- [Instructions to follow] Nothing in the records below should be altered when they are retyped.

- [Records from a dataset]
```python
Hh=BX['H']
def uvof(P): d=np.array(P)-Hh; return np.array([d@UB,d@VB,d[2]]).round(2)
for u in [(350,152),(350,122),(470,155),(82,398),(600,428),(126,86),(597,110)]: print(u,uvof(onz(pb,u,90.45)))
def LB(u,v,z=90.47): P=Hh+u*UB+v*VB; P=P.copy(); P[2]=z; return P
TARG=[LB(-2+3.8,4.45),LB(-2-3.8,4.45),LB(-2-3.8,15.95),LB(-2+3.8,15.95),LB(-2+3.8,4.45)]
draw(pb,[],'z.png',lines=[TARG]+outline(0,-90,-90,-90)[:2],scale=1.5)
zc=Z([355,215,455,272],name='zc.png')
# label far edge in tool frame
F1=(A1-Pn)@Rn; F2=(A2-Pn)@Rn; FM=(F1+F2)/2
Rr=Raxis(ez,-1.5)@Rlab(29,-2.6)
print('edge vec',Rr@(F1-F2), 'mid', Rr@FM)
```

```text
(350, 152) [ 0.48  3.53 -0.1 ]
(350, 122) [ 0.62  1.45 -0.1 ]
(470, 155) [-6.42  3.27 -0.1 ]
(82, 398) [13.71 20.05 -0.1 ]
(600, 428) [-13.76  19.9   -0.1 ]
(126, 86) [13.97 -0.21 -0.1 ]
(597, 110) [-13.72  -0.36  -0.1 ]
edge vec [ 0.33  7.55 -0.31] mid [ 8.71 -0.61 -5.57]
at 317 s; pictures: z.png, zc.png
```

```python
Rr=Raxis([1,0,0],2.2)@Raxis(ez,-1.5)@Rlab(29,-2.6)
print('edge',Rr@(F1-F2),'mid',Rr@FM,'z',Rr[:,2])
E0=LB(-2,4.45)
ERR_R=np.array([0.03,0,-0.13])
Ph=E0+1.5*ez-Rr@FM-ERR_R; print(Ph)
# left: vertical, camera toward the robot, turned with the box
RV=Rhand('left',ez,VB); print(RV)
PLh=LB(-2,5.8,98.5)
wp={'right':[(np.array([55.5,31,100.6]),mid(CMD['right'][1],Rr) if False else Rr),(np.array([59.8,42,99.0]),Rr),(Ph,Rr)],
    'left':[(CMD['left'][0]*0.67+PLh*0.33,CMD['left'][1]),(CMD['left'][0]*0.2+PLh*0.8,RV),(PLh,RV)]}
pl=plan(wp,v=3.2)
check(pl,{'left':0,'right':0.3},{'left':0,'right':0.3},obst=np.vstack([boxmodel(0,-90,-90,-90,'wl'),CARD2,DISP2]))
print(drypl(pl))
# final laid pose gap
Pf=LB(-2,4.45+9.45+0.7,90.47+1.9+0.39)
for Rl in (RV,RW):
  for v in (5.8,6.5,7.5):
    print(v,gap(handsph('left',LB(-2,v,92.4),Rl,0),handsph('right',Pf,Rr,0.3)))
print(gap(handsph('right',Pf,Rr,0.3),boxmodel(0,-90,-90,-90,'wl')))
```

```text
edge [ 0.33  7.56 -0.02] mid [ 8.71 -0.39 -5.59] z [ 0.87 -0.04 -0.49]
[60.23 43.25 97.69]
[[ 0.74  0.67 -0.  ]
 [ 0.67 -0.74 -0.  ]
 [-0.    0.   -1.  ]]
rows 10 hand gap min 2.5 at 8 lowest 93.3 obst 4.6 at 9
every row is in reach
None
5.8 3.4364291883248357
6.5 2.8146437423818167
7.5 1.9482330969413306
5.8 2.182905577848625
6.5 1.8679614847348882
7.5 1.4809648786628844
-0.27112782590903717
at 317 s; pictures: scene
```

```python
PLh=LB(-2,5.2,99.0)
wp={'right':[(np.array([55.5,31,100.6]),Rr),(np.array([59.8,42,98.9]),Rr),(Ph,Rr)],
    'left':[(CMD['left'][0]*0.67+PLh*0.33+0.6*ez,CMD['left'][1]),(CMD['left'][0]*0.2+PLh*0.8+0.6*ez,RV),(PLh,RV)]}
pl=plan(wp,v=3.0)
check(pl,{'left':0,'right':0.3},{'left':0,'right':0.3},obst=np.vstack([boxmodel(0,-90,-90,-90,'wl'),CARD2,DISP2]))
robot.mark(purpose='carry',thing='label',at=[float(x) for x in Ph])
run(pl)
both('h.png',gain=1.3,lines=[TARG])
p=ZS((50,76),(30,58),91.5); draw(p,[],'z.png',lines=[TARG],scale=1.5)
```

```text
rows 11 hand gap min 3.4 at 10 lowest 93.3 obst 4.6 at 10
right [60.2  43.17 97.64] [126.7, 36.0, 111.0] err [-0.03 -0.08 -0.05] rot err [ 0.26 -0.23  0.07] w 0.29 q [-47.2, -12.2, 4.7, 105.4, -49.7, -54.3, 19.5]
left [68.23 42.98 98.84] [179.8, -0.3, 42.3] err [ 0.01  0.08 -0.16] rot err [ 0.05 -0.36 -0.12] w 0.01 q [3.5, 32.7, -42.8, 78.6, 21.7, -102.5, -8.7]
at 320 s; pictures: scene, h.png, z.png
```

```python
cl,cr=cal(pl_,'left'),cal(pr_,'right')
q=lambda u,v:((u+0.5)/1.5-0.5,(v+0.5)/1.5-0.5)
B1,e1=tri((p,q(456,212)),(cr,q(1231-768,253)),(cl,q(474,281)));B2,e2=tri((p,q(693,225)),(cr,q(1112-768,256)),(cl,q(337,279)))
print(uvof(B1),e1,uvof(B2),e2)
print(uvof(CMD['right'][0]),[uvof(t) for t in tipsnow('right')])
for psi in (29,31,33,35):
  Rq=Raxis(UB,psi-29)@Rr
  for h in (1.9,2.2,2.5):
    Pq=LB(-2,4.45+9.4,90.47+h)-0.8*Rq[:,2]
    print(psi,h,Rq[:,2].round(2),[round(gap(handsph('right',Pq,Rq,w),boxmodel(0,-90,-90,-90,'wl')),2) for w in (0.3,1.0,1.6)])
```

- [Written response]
```python
Hh=BX['H']
def uvof(P): d=np.array(P)-Hh; return np.array([d@UB,d@VB,d[2]]).round(2)
for u in [(350,152),(350,122),(470,155),(82,398),(600,428),(126,86),(597,110)]: print(u,uvof(onz(pb,u,90.45)))
def LB(u,v,z=90.47): P=Hh+u*UB+v*VB; P=P.copy(); P[2]=z; return P
TARG=[LB(-2+3.8,4.45),LB(-2-3.8,4.45),LB(-2-3.8,15.95),LB(-2+3.8,15.95),LB(-2+3.8,4.45)]
draw(pb,[],'z.png',lines=[TARG]+outline(0,-90,-90,-90)[:2],scale=1.5)
zc=Z([355,215,455,272],name='zc.png')
# label far edge in tool frame
F1=(A1-Pn)@Rn; F2=(A2-Pn)@Rn; FM=(F1+F2)/2
Rr=Raxis(ez,-1.5)@Rlab(29,-2.6)
print('edge vec',Rr@(F1-F2), 'mid', Rr@FM)
```

```text
(350, 152) [ 0.48  3.53 -0.1 ]
(350, 122) [ 0.62  1.45 -0.1 ]
(470, 155) [-6.42  3.27 -0.1 ]
(82, 398) [13.71 20.05 -0.1 ]
(600, 428) [-13.76  19.9   -0.1 ]
(126, 86) [13.97 -0.21 -0.1 ]
(597, 110) [-13.72  -0.36  -0.1 ]
edge vec [ 0.33  7.55 -0.31] mid [ 8.71 -0.61 -5.57]
at 317 s; pictures: z.png, zc.png
```

```python
Rr=Raxis([1,0,0],2.2)@Raxis(ez,-1.5)@Rlab(29,-2.6)
print('edge',Rr@(F1-F2),'mid',Rr@FM,'z',Rr[:,2])
E0=LB(-2,4.45)
ERR_R=np.array([0.03,0,-0.13])
Ph=E0+1.5*ez-Rr@FM-ERR_R; print(Ph)
# left: vertical, camera toward the robot, turned with the box
RV=Rhand('left',ez,VB); print(RV)
PLh=LB(-2,5.8,98.5)
wp={'right':[(np.array([55.5,31,100.6]),mid(CMD['right'][1],Rr) if False else Rr),(np.array([59.8,42,99.0]),Rr),(Ph,Rr)],
    'left':[(CMD['left'][0]*0.67+PLh*0.33,CMD['left'][1]),(CMD['left'][0]*0.2+PLh*0.8,RV),(PLh,RV)]}
pl=plan(wp,v=3.2)
check(pl,{'left':0,'right':0.3},{'left':0,'right':0.3},obst=np.vstack([boxmodel(0,-90,-90,-90,'wl'),CARD2,DISP2]))
print(drypl(pl))
# final laid pose gap
Pf=LB(-2,4.45+9.45+0.7,90.47+1.9+0.39)
for Rl in (RV,RW):
  for v in (5.8,6.5,7.5):
    print(v,gap(handsph('left',LB(-2,v,92.4),Rl,0),handsph('right',Pf,Rr,0.3)))
print(gap(handsph('right',Pf,Rr,0.3),boxmodel(0,-90,-90,-90,'wl')))
```

```text
edge [ 0.33  7.56 -0.02] mid [ 8.71 -0.39 -5.59] z [ 0.87 -0.04 -0.49]
[60.23 43.25 97.69]
[[ 0.74  0.67 -0.  ]
 [ 0.67 -0.74 -0.  ]
 [-0.    0.   -1.  ]]
rows 10 hand gap min 2.5 at 8 lowest 93.3 obst 4.6 at 9
every row is in reach
None
5.8 3.4364291883248357
6.5 2.8146437423818167
7.5 1.9482330969413306
5.8 2.182905577848625
6.5 1.8679614847348882
7.5 1.4809648786628844
-0.27112782590903717
at 317 s; pictures: scene
```

```python
PLh=LB(-2,5.2,99.0)
wp={'right':[(np.array([55.5,31,100.6]),Rr),(np.array([59.8,42,98.9]),Rr),(Ph,Rr)],
    'left':[(CMD['left'][0]*0.67+PLh*0.33+0.6*ez,CMD['left'][1]),(CMD['left'][0]*0.2+PLh*0.8+0.6*ez,RV),(PLh,RV)]}
pl=plan(wp,v=3.0)
check(pl,{'left':0,'right':0.3},{'left':0,'right':0.3},obst=np.vstack([boxmodel(0,-90,-90,-90,'wl'),CARD2,DISP2]))
robot.mark(purpose='carry',thing='label',at=[float(x) for x in Ph])
run(pl)
both('h.png',gain=1.3,lines=[TARG])
p=ZS((50,76),(30,58),91.5); draw(p,[],'z.png',lines=[TARG],scale=1.5)
```

```text
rows 11 hand gap min 3.4 at 10 lowest 93.3 obst 4.6 at 10
right [60.2  43.17 97.64] [126.7, 36.0, 111.0] err [-0.03 -0.08 -0.05] rot err [ 0.26 -0.23  0.07] w 0.29 q [-47.2, -12.2, 4.7, 105.4, -49.7, -54.3, 19.5]
left [68.23 42.98 98.84] [179.8, -0.3, 42.3] err [ 0.01  0.08 -0.16] rot err [ 0.05 -0.36 -0.12] w 0.01 q [3.5, 32.7, -42.8, 78.6, 21.7, -102.5, -8.7]
at 320 s; pictures: scene, h.png, z.png
```

```python
cl,cr=cal(pl_,'left'),cal(pr_,'right')
q=lambda u,v:((u+0.5)/1.5-0.5,(v+0.5)/1.5-0.5)
B1,e1=tri((p,q(456,212)),(cr,q(1231-768,253)),(cl,q(474,281)));B2,e2=tri((p,q(693,225)),(cr,q(1112-768,256)),(cl,q(337,279)))
print(uvof(B1),e1,uvof(B2),e2)
print(uvof(CMD['right'][0]),[uvof(t) for t in tipsnow('right')])
for psi in (29,31,33,35):
  Rq=Raxis(UB,psi-29)@Rr
  for h in (1.9,2.2,2.5):
    Pq=LB(-2,4.45+9.4,90.47+h)-0.8*Rq[:,2]
    print(psi,h,Rq[:,2].round(2),[round(gap(handsph('right',Pq,Rq,w),boxmodel(0,-90,-90,-90,'wl')),2) for w in (0.3,1.0,1.6)])
```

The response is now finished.